Aponeurosis behaviour during muscular contraction: A narrative review
Published in European Journal of Sport Science, 2018
Understanding whether aponeurosis stiffness can be altered at different muscle lengths and forces is crucial for understanding how this tissue contributes to elastic energy savings and power amplification during animal and human locomotion (Roberts & Azizi, 2011), as well as for determining how this tissue contributes to mechanisms of muscle damage and injury. The studies outlined in this narrative review challenge the idea that the aponeurosis and tendon have similar roles during muscular contraction and highlight that our knowledge of aponeurosis function is quite limited. Previous studies using animal preparations (Ettema & Huijing, 1989; Huijing & Ettema, 1988; Scott & Loeb, 1995) and one recent human study (Raiteri et al., 2018) have shown that the aponeurosis force–length relationship can be modulated by both muscle force and muscle length.

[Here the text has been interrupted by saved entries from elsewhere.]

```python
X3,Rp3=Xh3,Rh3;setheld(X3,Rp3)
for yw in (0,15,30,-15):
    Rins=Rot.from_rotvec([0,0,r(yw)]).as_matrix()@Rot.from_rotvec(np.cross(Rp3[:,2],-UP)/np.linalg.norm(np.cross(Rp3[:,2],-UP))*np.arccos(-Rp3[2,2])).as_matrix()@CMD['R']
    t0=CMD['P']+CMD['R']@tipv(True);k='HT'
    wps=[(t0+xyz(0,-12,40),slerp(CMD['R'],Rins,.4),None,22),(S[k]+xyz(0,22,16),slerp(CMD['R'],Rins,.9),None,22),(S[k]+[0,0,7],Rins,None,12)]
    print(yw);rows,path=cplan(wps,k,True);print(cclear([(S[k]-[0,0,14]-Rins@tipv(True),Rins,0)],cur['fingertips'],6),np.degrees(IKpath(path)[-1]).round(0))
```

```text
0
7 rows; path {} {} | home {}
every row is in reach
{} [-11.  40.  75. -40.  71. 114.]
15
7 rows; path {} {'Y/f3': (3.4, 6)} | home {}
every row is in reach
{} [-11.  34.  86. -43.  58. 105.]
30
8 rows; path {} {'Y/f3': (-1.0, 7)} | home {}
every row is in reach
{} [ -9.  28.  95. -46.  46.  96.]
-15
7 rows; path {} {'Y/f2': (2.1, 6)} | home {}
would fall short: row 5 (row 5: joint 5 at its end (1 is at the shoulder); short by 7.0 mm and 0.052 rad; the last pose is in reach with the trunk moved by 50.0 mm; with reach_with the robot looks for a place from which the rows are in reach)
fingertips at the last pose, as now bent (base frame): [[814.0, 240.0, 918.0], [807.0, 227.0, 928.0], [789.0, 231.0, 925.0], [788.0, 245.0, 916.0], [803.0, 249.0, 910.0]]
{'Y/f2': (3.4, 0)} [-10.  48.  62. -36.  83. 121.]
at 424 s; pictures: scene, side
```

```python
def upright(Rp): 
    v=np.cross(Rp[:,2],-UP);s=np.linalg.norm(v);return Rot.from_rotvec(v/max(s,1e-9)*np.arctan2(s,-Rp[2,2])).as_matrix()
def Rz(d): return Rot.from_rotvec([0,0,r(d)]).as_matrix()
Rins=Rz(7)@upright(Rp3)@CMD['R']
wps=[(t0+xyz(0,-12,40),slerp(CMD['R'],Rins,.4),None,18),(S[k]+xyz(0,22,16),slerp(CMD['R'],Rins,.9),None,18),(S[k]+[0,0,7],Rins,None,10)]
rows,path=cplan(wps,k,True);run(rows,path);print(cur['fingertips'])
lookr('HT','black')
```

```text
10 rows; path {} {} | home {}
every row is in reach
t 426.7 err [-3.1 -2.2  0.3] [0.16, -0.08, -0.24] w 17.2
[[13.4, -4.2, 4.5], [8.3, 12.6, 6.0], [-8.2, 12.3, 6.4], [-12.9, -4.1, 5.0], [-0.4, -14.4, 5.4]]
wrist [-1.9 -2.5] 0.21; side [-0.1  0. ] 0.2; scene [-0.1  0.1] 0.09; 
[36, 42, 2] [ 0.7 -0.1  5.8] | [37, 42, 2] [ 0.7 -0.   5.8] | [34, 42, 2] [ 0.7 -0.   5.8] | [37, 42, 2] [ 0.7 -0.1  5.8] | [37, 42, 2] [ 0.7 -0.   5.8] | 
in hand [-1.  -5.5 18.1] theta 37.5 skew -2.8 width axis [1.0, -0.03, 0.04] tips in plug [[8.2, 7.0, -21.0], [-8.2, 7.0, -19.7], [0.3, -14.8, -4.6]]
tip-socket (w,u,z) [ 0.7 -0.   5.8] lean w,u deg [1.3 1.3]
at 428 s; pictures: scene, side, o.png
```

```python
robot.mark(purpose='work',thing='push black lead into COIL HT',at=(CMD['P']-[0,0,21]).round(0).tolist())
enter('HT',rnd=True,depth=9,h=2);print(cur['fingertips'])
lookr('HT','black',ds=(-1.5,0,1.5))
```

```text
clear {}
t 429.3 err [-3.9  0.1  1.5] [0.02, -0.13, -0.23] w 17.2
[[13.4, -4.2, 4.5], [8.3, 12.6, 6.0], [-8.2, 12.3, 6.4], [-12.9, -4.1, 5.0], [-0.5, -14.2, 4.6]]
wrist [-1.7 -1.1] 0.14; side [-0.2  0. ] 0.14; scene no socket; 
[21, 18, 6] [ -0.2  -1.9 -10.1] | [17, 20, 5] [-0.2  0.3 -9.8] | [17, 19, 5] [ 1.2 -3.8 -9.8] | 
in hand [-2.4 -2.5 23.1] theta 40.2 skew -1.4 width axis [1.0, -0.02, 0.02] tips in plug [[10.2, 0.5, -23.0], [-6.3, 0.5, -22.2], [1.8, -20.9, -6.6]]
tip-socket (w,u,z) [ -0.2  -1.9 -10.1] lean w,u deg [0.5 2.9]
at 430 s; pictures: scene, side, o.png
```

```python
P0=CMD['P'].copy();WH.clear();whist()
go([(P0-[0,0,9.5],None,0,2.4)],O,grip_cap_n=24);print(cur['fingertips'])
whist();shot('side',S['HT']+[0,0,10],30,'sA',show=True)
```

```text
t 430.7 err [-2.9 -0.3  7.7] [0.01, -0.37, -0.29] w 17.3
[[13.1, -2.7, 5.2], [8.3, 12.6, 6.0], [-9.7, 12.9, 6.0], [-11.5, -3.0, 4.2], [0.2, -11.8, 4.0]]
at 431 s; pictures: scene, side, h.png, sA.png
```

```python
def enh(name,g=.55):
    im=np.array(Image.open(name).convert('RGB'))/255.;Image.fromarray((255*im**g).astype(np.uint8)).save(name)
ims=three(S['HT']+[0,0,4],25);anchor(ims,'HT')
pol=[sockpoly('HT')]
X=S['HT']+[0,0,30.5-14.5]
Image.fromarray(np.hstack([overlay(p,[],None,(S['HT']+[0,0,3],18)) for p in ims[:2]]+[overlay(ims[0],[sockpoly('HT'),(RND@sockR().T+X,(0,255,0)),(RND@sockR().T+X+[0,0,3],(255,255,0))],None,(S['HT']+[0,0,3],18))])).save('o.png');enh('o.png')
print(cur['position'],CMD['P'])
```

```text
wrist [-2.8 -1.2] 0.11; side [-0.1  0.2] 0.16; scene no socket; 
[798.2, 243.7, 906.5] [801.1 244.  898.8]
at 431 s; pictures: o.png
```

However, it remains to be determined if a variable aponeurosis stiffness is useful for maximising muscle performance and versatility under a range of different conditions, such as walking and running at different speeds. Future work should investigate the aponeurosis contributions to mechanical work in stretch-shortening cycles in lower limb muscles that produce substantial power during walking and running, such as the triceps surae. The subsequent benefits of a variable aponeurosis stiffness on the muscle fascicle length changes should also be investigated in different species, to examine if muscle efficiency is optimised by a tuneable aponeurosis stiffness and whether this is partly responsible for the favoured pennate design of lower limb muscles in animals that have low costs of transport.